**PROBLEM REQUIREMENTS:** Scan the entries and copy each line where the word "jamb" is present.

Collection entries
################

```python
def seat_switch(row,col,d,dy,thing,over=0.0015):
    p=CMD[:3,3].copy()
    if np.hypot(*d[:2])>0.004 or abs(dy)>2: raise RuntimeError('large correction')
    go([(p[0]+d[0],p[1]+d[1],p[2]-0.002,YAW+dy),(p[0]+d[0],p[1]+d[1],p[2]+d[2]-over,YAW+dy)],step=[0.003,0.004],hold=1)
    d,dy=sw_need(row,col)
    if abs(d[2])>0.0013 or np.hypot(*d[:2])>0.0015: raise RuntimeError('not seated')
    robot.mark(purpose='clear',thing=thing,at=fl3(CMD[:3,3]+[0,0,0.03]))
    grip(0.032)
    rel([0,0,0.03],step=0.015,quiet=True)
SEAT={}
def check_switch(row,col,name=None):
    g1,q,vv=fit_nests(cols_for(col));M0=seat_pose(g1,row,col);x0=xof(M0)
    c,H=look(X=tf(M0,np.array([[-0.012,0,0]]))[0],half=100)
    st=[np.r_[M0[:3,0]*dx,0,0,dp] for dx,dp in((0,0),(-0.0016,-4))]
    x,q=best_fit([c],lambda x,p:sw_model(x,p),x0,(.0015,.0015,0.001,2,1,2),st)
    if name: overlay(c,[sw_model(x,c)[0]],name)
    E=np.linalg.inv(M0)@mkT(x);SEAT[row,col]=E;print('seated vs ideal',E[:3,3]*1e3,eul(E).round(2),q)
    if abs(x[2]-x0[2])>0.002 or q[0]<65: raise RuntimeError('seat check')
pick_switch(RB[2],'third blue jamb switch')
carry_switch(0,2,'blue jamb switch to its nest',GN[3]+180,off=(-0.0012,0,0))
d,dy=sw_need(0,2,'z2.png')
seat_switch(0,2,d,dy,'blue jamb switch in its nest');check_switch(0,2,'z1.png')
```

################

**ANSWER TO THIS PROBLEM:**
pick_switch(RB[2],'third blue jamb switch')
carry_switch(0,2,'blue jamb switch to its nest',GN[3]+180,off=(-0.0012,0,0))
seat_switch(0,2,d,dy,'blue jamb switch in its nest');check_switch(0,2,'z1.png')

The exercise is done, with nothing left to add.